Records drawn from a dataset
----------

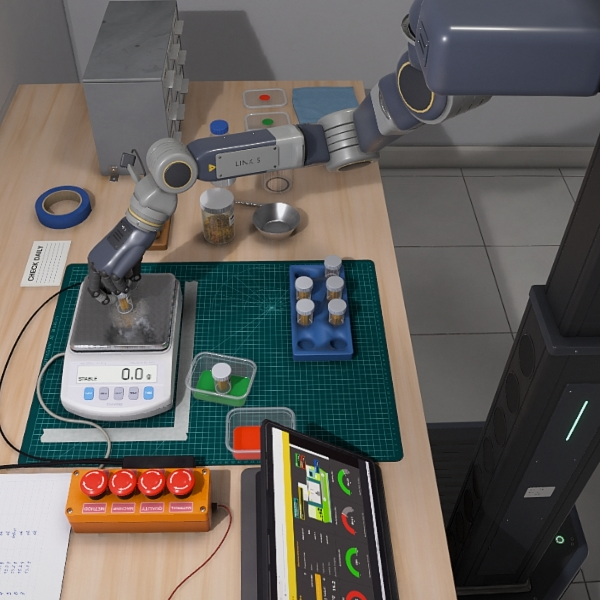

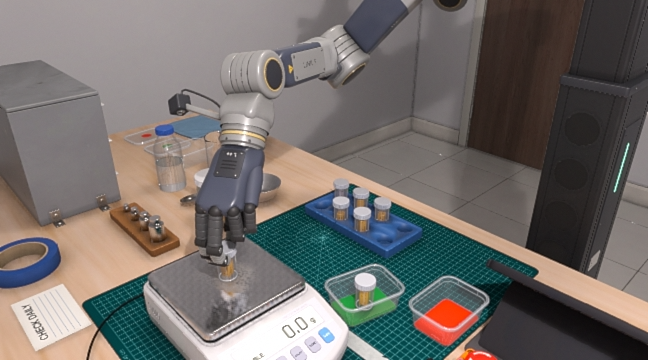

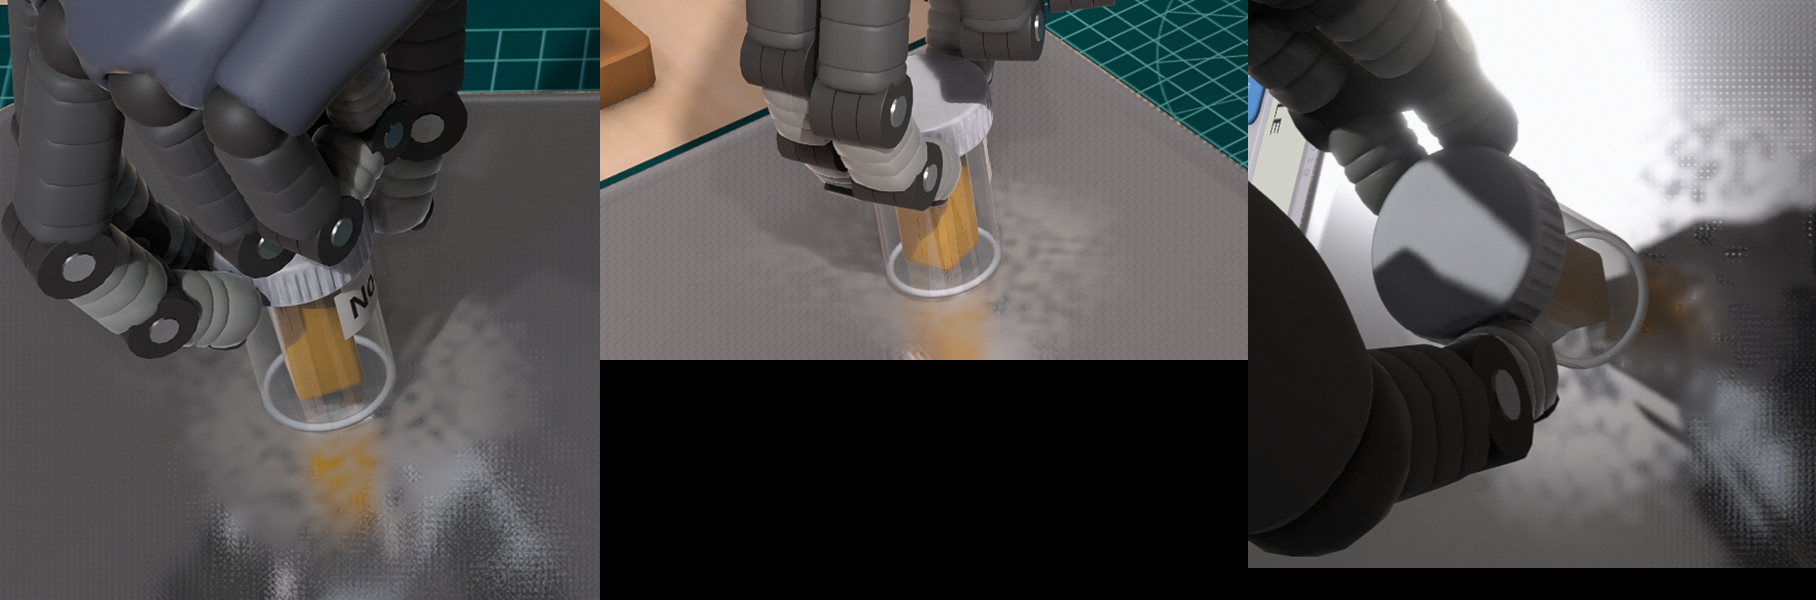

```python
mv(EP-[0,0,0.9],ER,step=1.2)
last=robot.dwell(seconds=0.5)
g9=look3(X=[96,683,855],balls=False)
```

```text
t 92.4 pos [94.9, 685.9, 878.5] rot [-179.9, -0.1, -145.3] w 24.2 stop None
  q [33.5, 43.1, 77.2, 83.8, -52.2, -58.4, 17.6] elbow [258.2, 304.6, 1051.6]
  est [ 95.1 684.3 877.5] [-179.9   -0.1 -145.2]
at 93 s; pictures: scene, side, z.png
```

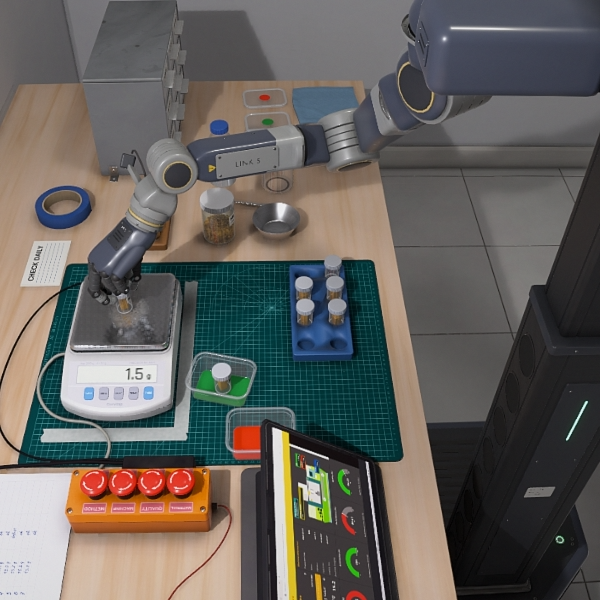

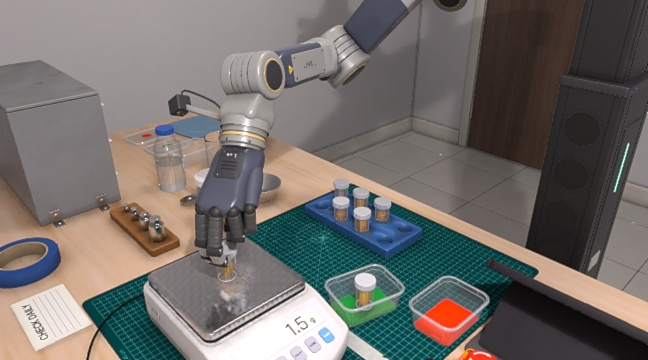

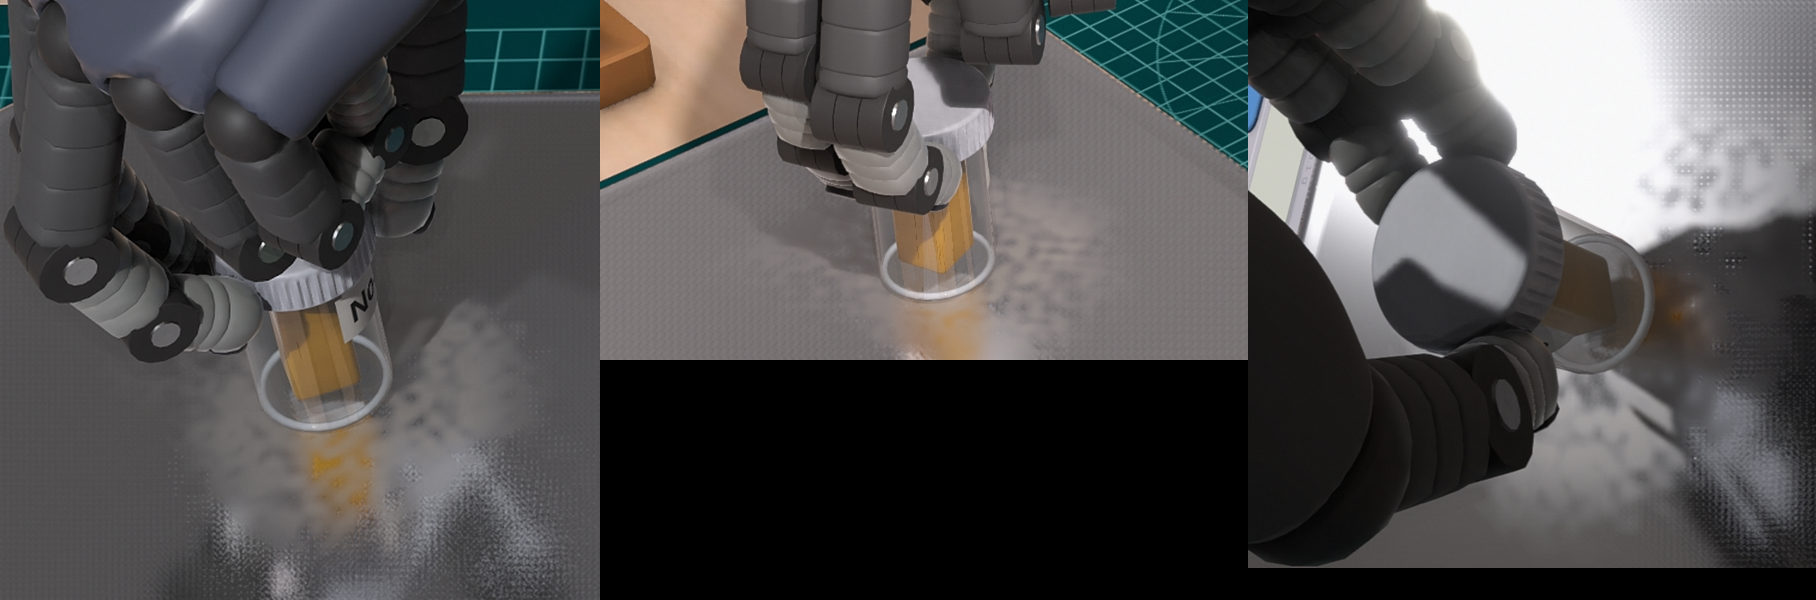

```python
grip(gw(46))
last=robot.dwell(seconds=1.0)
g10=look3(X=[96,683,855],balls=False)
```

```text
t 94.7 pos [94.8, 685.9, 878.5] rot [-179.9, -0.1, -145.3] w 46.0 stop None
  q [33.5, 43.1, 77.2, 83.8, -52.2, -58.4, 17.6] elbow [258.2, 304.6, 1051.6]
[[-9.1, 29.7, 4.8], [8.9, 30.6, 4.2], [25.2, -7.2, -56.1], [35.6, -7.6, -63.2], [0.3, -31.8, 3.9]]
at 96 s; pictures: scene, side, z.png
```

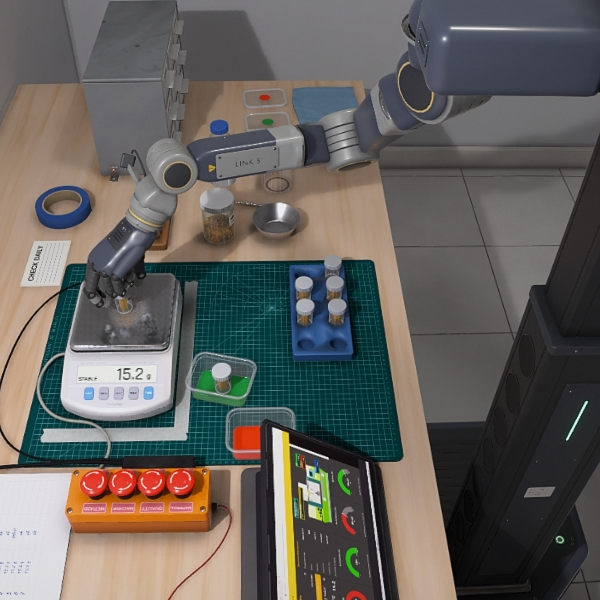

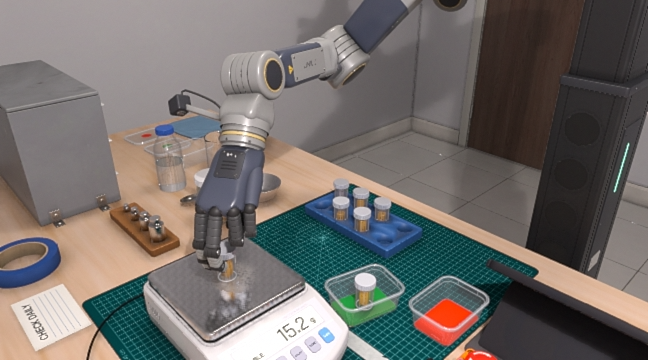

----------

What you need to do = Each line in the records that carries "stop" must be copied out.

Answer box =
t 92.4 pos [94.9, 685.9, 878.5] rot [-179.9, -0.1, -145.3] w 24.2 stop None
t 94.7 pos [94.8, 685.9, 878.5] rot [-179.9, -0.1, -145.3] w 46.0 stop None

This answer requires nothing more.